Does this attorney have working knowledge of how insurance agencies operate? Understanding the difference between a broker and an agent, how coverage is placed, how E&O arises from the agency-client relationship, and how policy language is interpreted in your state is prerequisite knowledge for E&O defense. An attorney who lacks this background spends your defense budget getting up to speed.
Is this attorney from a firm with a physical presence in the claim's jurisdiction? Remote-only counsel can work, but local presence matters for court familiarity, judge relationships, and credibility with local mediators.
Who specifically will handle day-to-day matters? Ask for the name and experience level of the attorney who will conduct depositions, appear at hearings, and lead trial preparation -- not just the partner who oversees the account.
Reviewing the Panel: A Checklist for Agencies
Use this checklist when the carrier assigns defense counsel to an E&O claim.
- Assigned attorney's name, firm, state bar number, and admission status confirmed
- Attorney's years of professional liability or E&O defense experience confirmed (minimum 5 years per Argo Pro 2025 standards)
- Attorney's trial experience in professional liability cases confirmed
- Firm has physical presence or established local relationship in claim jurisdiction
- No prior adverse representation of your agency by this firm confirmed
- No representation of claimant or related party by this firm confirmed
- Day-to-day handling attorney identified (not just lead partner)
- Carrier's billing guidelines reviewed and understood
- Initial case meeting scheduled within 10 business days of assignment
- Carrier's reservation of rights status confirmed before first meeting
The Reservation of Rights Analysis Checklist
When a reservation of rights letter arrives, work through this checklist before responding.
- Reservation of rights letter received and date-stamped
- Specific coverage provision being reserved identified
- Whether the coverage dispute affects defense or only indemnity confirmed
- Independent coverage counsel retained to review the reservation (within 15 days)
- Cumis rights availability in the claim's jurisdiction confirmed with coverage counsel
- Decision on whether to invoke Cumis rights made in writing with counsel's guidance
- Carrier notified of Cumis rights invocation if applicable (in writing)

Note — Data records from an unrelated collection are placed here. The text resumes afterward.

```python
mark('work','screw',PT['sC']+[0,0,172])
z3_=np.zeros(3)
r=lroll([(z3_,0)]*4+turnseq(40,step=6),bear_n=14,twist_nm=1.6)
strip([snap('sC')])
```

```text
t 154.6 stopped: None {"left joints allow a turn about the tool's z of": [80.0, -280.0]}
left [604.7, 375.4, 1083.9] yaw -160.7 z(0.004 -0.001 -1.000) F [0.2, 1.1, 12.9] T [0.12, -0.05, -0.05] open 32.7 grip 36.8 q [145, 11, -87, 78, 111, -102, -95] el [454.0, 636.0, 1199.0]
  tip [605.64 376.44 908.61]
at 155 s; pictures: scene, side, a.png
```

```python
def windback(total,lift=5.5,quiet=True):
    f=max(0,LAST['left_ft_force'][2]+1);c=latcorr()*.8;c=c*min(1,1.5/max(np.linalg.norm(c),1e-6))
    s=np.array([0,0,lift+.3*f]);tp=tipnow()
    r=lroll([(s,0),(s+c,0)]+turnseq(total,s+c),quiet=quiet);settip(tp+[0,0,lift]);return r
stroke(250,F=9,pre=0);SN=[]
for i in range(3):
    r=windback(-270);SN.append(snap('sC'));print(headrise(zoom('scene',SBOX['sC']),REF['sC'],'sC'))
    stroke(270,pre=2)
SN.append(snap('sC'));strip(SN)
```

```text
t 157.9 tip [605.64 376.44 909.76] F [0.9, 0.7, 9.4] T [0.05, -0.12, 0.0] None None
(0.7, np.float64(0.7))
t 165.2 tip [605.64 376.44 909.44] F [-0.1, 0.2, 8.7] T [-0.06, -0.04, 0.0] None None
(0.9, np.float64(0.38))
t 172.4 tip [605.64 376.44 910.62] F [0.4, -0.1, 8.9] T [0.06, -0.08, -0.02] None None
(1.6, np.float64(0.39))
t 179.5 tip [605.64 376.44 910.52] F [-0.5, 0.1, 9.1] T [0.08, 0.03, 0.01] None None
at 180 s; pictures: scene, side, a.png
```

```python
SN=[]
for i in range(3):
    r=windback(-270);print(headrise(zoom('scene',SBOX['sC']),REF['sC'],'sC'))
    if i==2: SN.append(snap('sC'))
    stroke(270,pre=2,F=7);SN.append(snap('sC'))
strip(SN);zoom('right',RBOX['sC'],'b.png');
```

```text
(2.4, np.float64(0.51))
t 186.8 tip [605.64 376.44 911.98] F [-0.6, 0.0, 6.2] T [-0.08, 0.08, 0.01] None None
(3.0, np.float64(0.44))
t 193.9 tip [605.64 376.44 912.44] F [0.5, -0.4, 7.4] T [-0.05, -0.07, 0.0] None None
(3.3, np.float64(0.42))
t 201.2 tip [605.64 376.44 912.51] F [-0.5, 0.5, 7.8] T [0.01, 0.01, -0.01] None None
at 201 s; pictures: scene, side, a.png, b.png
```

- Independent Cumis counsel selected and engagement letter executed
- Scope of Cumis counsel's engagement vs. panel counsel's engagement defined
- Billing rate for Cumis counsel confirmed to match carrier panel guidelines
The Independent Counsel Decision Checklist
Use this checklist to evaluate whether the agency should hire independent counsel beyond Cumis rights.
- Claim exposure estimated at $250,000 or more
- Carrier has issued reservation of rights
- Coverage dispute involves question of agency's conduct vs. policy exclusion
- Panel counsel's defense strategy appears to advance carrier's coverage position over agency's defense position
- Agency principal has personal assets at risk beyond the E&O policy
- Regulatory proceeding is pending alongside the civil claim
- Multiple carriers are involved with conflicting coverage positions
- State law confirms Cumis rights are available and applicable
- Agency can fund independent counsel fees if carrier disputes payment obligation
What Happens When the Agency and Carrier Disagree on Defense Strategy
Disputes over defense strategy are less common but more serious than disputes over counsel selection.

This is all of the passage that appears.